We exchanged numbers before I paid an autorickshaw to take him home. “Send me a text when you reach home, unless you decide to try again,” I told him. He smiled, and re-asserted, “Not today!”
A week later, I call him and encouraged him to meet me over a glass of beer. He settled for a cup of coffee. The venue was a cafe at Sector 18, Noida. He was there before time. He looked to be a man in control, a lot more communicative and expressive. Fairly articulate in English, he did his schooling from a leading public school in Delhi, was a boarder.
“Thanks for what you did for me. I was meaning to call you. But was a bit embarrassed to face you again,” he said. “I want to understand the circumstances that led you to a failed attempt to commit suicide,” I asked. He burst out laughing. Initially reluctant to talk but when he got going, there was no stopping him for the next half an hour.
Atul’s father died five years ago, mother is a government servant posted in Lucknow; elder brother is married and lives in Bangalore.

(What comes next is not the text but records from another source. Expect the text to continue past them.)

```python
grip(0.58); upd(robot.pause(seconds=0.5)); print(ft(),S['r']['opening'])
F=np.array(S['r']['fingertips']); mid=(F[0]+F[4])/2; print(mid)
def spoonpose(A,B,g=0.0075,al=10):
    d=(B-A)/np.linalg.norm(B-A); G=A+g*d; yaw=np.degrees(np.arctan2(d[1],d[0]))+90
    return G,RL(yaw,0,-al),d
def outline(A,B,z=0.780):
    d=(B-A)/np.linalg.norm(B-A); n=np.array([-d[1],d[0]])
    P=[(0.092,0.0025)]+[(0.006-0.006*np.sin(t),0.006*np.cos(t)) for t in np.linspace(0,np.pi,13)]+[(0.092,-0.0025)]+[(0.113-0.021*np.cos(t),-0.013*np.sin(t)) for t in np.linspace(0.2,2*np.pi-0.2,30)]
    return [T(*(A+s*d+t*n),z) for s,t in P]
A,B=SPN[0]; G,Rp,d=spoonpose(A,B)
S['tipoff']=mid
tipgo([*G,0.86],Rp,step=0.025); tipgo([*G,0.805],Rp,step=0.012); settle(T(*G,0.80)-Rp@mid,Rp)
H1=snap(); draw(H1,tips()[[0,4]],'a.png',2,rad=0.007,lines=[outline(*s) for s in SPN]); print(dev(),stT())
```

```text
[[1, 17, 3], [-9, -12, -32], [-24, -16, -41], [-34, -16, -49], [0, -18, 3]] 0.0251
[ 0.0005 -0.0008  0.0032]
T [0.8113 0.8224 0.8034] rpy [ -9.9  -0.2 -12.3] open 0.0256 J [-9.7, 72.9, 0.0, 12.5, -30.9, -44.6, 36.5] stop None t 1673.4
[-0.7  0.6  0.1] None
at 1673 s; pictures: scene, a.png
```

He’s in the final year of graduation in a private university in Noida. He had an affair with his roomie for six months, but his secret partner didn’t just disown the whole affair, also blamed it on him, called him names and made it public — an alibi for moving out of the room they shared.
He was ridiculed for his sexual preference, though he claims to have had many female partners, even when he and his flatmate tacitly allowed each other to be physically manipulated. “No one (in his peer group) asked him (the partner) why did he allow me to go on so long, if he abhorred the experience?” Atul sums up: “Perhaps, he was jealous of my girlfriend.”

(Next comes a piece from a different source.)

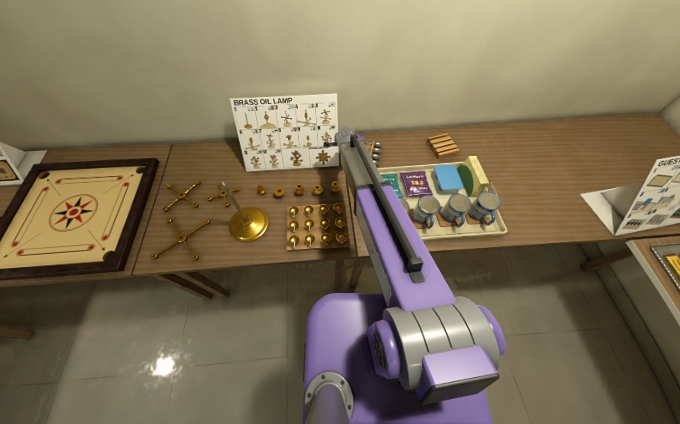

All this while he was doping and drinking heavily. The same roomie he had a fling with introduced him to a drug peddler — another college mate who drives a big bike. He had the best stuff, good value for the exorbitant rates he’d charge.

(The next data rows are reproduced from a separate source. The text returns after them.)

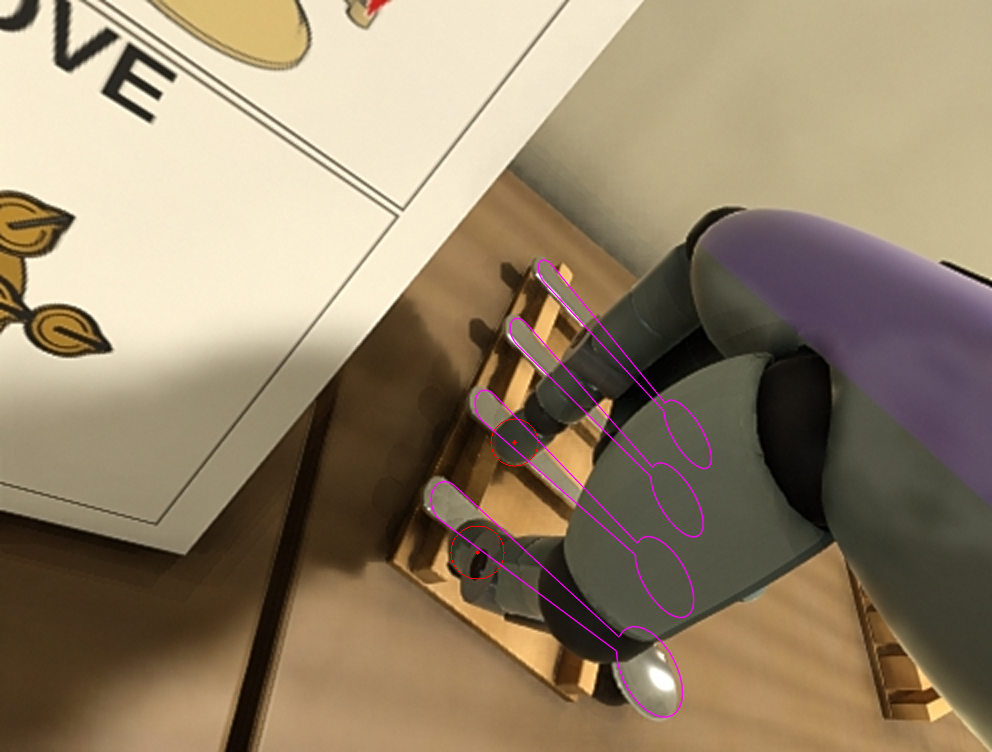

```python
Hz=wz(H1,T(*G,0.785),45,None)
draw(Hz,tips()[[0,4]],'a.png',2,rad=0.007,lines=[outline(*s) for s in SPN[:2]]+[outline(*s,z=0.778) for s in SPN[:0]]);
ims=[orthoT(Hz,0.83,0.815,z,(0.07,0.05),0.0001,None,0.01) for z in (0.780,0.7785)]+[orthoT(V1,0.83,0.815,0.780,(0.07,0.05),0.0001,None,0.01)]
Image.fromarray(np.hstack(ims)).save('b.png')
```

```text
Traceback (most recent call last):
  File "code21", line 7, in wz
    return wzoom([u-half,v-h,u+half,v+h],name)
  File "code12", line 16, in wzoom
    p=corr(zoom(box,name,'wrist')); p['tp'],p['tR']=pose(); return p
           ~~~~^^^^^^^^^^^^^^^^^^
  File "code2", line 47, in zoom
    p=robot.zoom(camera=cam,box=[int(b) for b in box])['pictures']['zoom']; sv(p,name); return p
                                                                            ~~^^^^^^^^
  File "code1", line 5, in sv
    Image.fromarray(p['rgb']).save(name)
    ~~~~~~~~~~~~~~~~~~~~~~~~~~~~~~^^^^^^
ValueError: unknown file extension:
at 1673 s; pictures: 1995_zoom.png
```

Atul would pay out of his pocket money, which was grossly insufficient. The peddler claimed to be a friend, gave dope on credit, which piled up over the last year. He owes the peddler close to a lakh rupees. The day he attempted suicide, he was under severe pressure to pay up.
The peddler has stopped supplying dope on credit. He became desperate. He even slept with some rich aunties for money — though he hates it if you call him a ‘gigolo’. He stopped attending classes, flunked in the last semester.
Atul’s mother was informed, his brother came to see him – was told what was happening to him, though not the money part. He was moved out of the hostel and shifted to a rented room close to the house of a relative in Noida. The relative’s family encouraged to visit him at any time of the day, many times a day, without prior notice.
The peddler wants his money. He calls him many times a day. Atul started taking tuitions last month, but it will take a year to repay the debt. The peddler is not willing to wait. He felt so cornered that he decided to kill himself. “It’s not just the money that bothers me. It’s who I am. I don’t hate me but I don’t know who I am. I feel I’m residing in a stranger’s body,” he describes his predicament.
“Call your brother or your mother or both and tell them you owe this peddler money. They will surely bail you out. Ask them to treat it as a loan. They’d hate you for this but will understand,” was my advice to him.
In general, this is not specific to Atul: It’s good to be yourself. If you live in denial, you will appear stranger to your own self.